Let's see a real project:
modules:
httpd.js main module, setup server, dispatch requests.
httpdoc.js helper module, if request is a file (e.g.: /index.htm), the request 
will be directed from httpd.js to this module
... other modules
REQUEST => httpd.js =(ANALYSE,DISPATCH)=> httpdoc.js

we should handler all errors inside httpd.js:
file not found: respond 404
access denied: respond 404
file IO failure: respond 500
internal error: respond 500
other responds...

then in httpdocs.js:
fs.ReadStream("...").on("error",function(e){
  throw e;
});
The real question is "Why throw?"
If you read "throw" as "unwind the stack and handle errors at a higher call 
site", and know that async code has already unwound the stack and started 
something anew, throw doesn't look like the right tool.

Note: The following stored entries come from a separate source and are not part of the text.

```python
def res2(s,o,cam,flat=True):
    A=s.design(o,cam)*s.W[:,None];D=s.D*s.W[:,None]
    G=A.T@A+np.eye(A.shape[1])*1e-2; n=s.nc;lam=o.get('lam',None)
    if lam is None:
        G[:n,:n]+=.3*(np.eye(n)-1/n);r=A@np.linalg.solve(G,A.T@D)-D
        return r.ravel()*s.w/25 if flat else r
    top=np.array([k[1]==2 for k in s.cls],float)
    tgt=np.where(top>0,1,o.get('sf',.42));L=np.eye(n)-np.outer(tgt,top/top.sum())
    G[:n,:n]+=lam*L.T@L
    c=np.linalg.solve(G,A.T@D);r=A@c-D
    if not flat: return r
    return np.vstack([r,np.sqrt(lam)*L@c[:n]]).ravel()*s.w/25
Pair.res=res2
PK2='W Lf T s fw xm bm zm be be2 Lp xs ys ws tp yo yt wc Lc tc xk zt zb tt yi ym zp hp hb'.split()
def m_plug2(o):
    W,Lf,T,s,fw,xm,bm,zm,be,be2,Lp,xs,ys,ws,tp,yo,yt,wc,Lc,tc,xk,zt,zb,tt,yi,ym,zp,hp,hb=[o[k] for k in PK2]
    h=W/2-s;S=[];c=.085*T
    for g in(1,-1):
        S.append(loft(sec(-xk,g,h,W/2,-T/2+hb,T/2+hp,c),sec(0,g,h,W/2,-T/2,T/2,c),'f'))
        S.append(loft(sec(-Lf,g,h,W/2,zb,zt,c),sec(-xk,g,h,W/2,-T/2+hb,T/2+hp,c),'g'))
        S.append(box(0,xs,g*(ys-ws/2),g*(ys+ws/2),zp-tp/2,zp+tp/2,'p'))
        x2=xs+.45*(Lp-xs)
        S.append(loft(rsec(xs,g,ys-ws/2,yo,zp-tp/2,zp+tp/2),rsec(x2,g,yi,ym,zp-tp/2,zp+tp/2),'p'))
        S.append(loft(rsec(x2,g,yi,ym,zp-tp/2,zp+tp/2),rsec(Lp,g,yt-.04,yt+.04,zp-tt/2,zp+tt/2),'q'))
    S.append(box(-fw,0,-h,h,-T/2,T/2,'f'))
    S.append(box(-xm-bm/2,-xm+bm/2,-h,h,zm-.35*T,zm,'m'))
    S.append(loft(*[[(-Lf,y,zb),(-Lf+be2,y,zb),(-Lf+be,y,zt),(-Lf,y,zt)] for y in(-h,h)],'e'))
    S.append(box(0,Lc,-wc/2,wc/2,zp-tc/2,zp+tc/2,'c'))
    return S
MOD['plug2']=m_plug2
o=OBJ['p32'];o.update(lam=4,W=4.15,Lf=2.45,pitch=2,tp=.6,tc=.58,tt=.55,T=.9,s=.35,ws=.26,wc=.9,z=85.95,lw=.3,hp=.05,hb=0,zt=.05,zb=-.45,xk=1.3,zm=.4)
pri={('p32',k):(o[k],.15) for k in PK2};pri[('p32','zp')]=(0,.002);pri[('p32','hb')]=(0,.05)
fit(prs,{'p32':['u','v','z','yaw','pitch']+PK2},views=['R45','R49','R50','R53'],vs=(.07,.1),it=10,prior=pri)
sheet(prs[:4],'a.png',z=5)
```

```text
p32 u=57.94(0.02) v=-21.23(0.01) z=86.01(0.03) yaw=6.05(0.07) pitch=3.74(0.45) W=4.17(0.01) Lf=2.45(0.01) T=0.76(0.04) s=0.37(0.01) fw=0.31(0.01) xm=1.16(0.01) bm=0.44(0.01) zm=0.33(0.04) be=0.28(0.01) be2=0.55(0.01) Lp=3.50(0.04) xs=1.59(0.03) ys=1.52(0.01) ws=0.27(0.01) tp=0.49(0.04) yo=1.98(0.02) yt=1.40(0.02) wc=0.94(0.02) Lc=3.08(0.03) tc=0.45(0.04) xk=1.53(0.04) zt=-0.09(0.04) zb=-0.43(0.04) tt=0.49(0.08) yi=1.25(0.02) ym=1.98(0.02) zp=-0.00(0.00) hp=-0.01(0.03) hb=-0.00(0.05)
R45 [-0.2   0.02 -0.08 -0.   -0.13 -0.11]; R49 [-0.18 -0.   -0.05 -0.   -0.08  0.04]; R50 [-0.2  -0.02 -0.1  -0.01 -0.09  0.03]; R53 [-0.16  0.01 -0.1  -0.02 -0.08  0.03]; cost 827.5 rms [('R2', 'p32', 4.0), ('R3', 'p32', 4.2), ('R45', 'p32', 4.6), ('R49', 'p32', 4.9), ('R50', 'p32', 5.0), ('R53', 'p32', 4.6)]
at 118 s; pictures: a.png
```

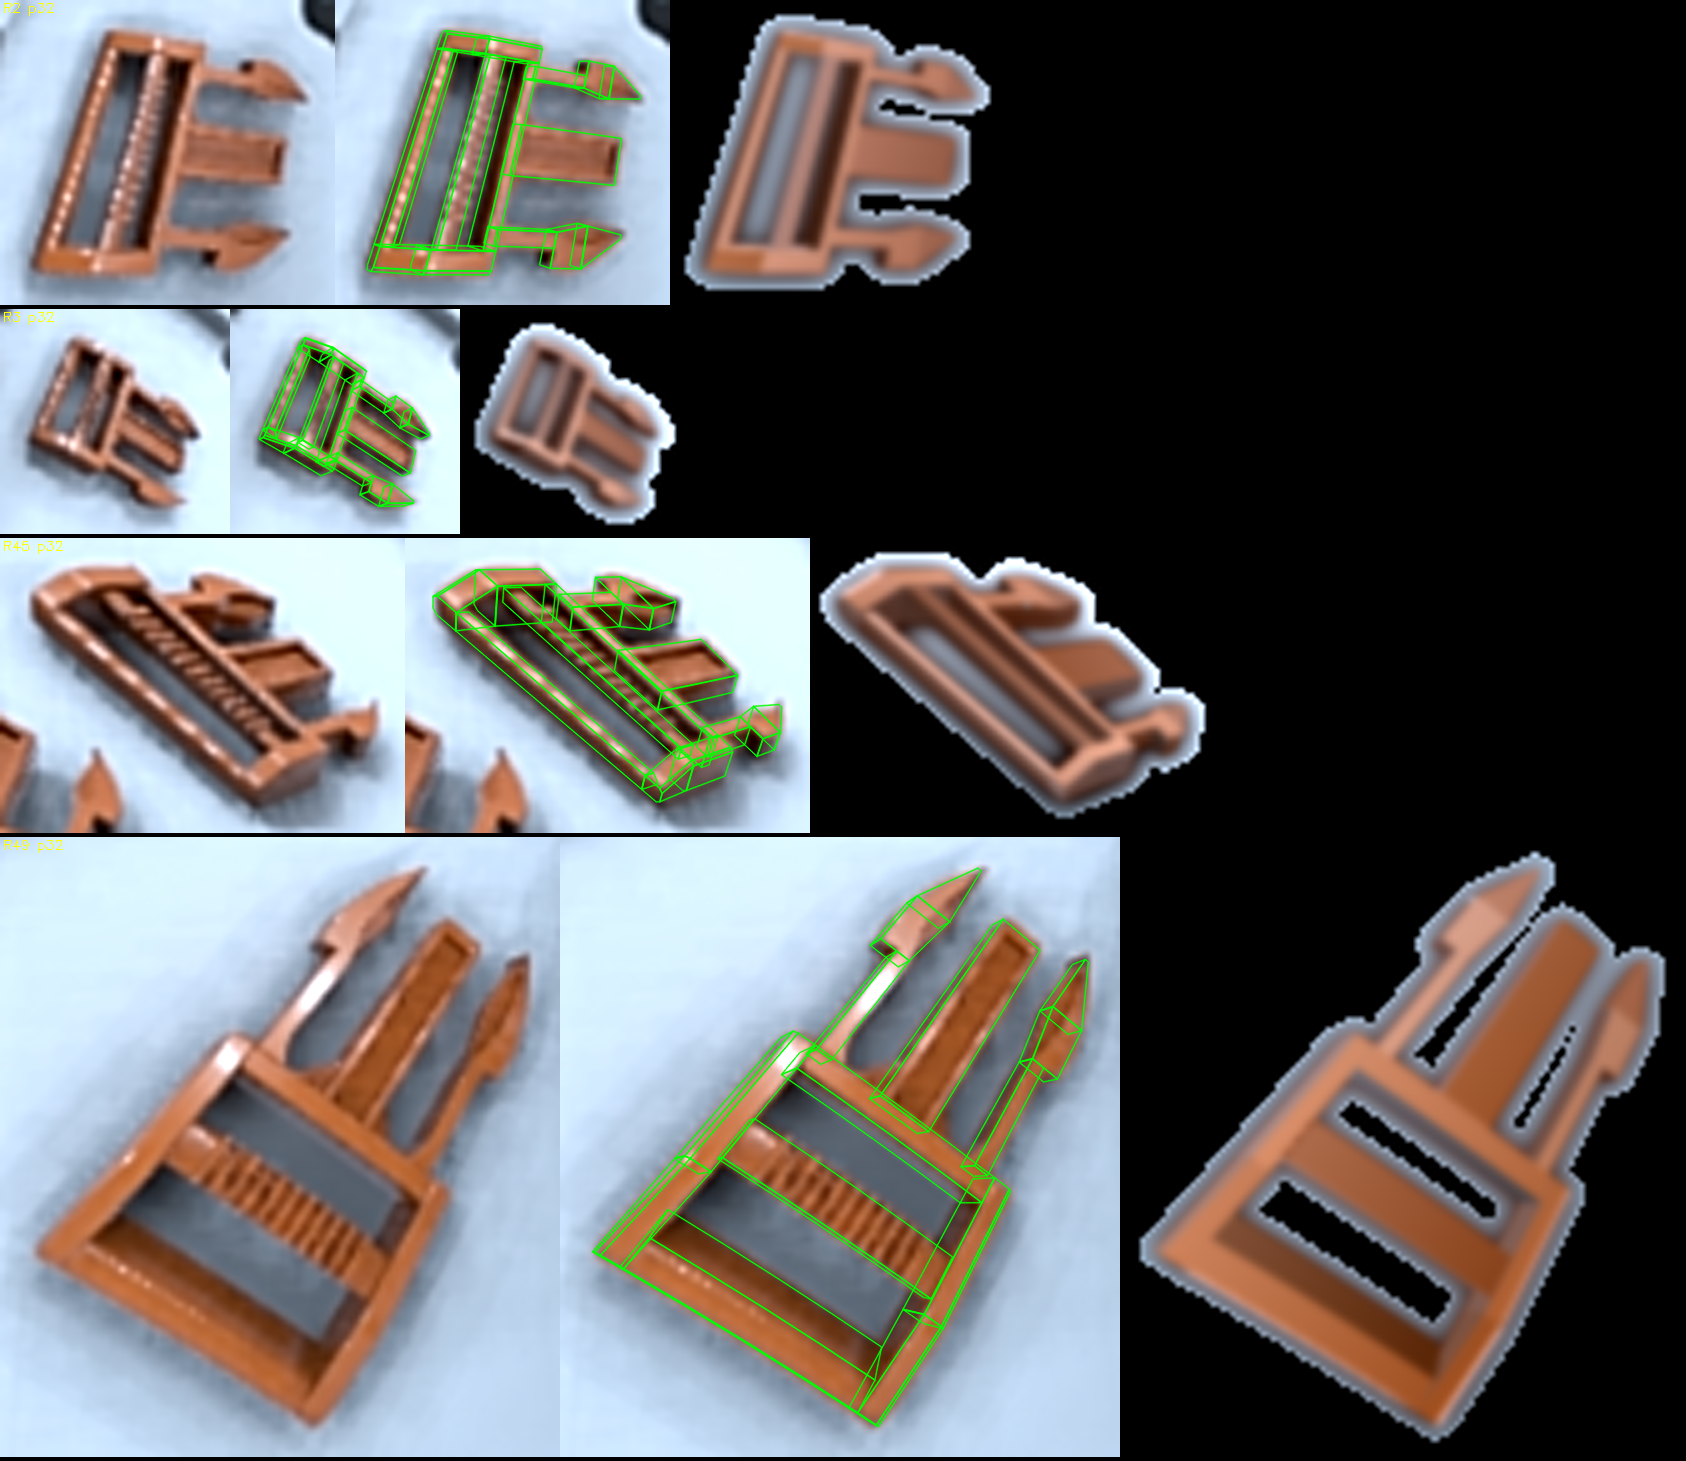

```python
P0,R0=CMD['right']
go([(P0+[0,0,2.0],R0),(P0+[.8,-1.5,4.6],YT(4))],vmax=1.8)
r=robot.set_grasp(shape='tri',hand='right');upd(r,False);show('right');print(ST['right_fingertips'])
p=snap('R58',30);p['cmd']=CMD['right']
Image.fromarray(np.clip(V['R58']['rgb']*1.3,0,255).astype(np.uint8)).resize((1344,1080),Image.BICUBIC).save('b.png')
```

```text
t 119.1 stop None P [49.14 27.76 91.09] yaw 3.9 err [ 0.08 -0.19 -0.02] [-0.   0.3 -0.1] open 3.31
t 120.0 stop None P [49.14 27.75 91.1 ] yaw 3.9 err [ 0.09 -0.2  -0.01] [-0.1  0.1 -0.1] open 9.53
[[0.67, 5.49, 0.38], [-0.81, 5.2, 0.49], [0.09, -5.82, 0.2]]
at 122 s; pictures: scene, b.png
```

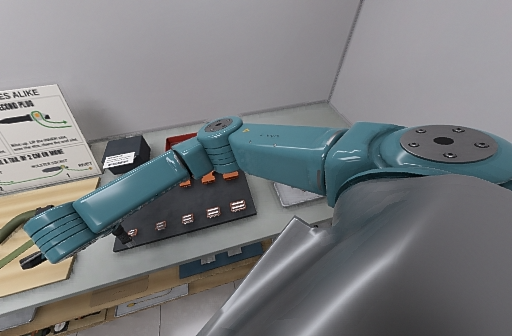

It's just a tool -- 
there are other approaches.
How about calling an error handler on something defined in your httpd.js? 
That's a simple approach -- make all of those sub-handlers pass their errors on.
Another, more robust approach that's been baked into node core more recently is 
to use error domains: If you set all of your EventEmitter's domain property to 
a domain, the domain's error handler will fire for all errors in that domain. 
Still fully async.
[snip]
But since nodeJs follows the definition of try{...} after some sync languages,
rather than to start a new one for async languages like nodeJs itself,
these code won't run like expected.
Indeed: node is just javascript -- it has not extended the language at all, so 
the concepts are the same. try/catch is synchronous, still only concerned with 
the regular execution stack.
Could any one come up with a solution?
How to catch exceptions on event callbacks?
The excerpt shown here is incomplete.